It's not sadism: the real reason your dentist wants to pull your wisdom teeth
Some people fear dentists and oral surgeons, thinking them sadistic creatures that enjoy inflicting pain on others. In truth, however, we do everything we can to eliminate pain and keep patients comfortable. If yours has recommended wisdom tooth removal, he has done so in an effort to prevent you from having potentially complicated issues in the future. Get a second opinion, if it helps, and then schedule your tooth removal promptly. If not, you run the risk of developing potentially serious dental issues.
Wisdom teeth removal can stop gum disease before it starts. Wisdom teeth usually struggle to find space inside the mouth, coming in crooked or only making it partway out of the gums. This odd positioning makes it almost impossible to keep the teeth clean, so they are more likely to hold decaying food and harbor bacteria. This can result in gum disease, which causes sore and bleeding gums as well as pain. If the condition progresses far enough, bacteria finds its way into the jawbone where it eats away at the tissue, ultimately loosening teeth. As a result, you could lose your wisdom teeth and the teeth next to them.
If you've ever ridden on a crowded subway, you know that people tend to push each other around a bit while jockeying for position. The same happens with your teeth.
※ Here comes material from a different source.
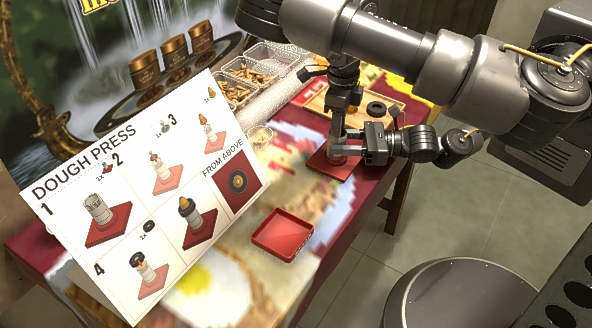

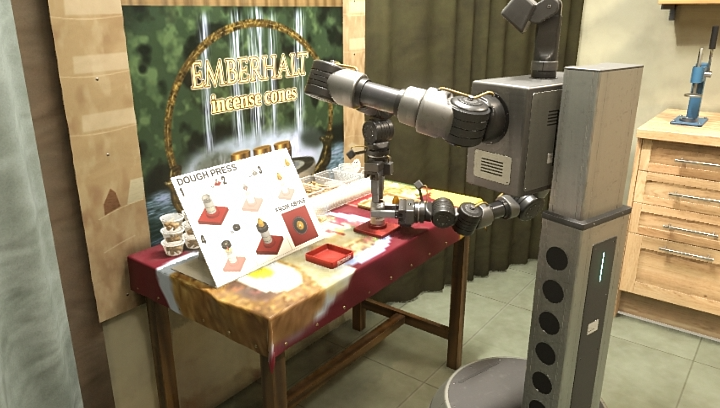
If your wisdom teeth don't have adequate room, they simply shove other teeth out of their way, impacting all of your teeth as each one gives in to pressure and shifts. This causes misalignment of your teeth, creating a crooked appearance in your smile as well as potentially painful bite problems.
Cysts & Tumors
Your wisdom teeth are in the back of your mouth, close to the pivot point of your jawbone. When problematic wisdom teeth are left in place, small cysts and benign tumors sometimes form in the tissue around them. These growths can impact your jawbone and the joint where your mouth opens and closes. Fixing this problem typically requires surgery and sometimes involves the help of joint specialists who deal with TMJ (temporomandibular joint dysfunction). The process of repairing joint damage is costly, painful and best avoided whenever possible.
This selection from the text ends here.